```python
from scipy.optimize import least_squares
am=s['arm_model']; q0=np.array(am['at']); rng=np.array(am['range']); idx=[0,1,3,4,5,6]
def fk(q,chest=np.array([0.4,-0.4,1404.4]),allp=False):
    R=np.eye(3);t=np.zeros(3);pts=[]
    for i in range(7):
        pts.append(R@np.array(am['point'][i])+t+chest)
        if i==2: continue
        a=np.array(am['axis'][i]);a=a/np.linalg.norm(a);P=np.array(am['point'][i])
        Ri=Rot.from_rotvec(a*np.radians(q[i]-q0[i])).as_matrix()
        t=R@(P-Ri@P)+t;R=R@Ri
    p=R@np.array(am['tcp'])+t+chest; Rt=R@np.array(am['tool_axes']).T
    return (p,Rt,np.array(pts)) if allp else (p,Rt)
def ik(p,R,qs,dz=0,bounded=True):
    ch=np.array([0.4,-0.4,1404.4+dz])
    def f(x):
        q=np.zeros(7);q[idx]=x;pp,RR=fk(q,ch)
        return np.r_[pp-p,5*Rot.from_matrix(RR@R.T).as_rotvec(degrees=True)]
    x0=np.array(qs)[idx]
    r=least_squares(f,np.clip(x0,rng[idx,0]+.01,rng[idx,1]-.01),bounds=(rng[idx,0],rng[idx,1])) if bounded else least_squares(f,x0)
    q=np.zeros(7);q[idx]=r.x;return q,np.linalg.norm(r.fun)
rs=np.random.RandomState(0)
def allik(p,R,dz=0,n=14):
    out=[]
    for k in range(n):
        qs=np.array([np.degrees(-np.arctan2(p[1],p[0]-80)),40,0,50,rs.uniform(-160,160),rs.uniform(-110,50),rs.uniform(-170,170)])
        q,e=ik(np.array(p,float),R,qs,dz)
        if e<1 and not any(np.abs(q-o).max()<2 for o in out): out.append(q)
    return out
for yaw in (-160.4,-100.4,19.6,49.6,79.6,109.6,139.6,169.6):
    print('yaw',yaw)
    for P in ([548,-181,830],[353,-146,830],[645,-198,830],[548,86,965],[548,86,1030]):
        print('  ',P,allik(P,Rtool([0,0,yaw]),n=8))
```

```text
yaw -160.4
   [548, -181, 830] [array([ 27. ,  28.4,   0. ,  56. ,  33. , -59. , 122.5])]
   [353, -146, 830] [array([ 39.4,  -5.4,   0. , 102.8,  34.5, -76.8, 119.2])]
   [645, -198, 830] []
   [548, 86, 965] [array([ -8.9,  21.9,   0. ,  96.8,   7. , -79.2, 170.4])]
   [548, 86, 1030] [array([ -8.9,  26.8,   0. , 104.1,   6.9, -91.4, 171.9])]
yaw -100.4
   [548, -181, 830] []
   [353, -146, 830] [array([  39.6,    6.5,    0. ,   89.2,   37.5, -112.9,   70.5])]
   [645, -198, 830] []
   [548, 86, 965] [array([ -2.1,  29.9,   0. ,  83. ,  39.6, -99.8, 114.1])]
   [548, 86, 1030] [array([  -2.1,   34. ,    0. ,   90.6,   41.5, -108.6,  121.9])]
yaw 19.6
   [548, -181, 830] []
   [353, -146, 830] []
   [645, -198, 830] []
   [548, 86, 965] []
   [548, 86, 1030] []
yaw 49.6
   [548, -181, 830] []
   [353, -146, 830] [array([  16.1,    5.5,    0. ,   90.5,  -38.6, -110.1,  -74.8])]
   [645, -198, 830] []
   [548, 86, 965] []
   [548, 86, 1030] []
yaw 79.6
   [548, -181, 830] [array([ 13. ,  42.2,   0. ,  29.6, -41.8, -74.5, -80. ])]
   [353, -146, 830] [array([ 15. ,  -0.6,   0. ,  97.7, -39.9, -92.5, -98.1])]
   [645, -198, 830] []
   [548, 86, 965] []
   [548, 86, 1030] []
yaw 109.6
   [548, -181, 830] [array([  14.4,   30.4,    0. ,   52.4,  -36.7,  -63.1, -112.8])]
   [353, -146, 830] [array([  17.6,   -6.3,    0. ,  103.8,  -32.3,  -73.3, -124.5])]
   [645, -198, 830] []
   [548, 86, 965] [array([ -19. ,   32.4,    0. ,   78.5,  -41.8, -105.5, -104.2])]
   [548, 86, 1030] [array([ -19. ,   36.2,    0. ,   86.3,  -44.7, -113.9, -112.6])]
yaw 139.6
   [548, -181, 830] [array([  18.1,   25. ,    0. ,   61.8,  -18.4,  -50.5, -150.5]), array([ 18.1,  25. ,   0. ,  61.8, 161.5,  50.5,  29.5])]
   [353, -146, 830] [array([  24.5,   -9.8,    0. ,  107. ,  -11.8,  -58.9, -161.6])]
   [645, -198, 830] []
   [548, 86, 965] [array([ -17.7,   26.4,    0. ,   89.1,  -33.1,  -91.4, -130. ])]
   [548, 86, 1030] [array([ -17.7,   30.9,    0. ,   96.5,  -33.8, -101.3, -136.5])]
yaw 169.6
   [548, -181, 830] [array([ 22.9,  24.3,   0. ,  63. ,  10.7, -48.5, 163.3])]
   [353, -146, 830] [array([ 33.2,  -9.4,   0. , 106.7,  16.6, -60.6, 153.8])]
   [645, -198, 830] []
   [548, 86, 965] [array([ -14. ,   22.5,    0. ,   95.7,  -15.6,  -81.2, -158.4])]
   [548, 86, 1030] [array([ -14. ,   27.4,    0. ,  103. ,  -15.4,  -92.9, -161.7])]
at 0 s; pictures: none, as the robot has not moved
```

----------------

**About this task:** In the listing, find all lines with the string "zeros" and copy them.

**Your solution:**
    R=np.eye(3);t=np.zeros(3);pts=[]
        q=np.zeros(7);q[idx]=x;pp,RR=fk(q,ch)
    q=np.zeros(7);q[idx]=r.x;return q,np.linalg.norm(r.fun)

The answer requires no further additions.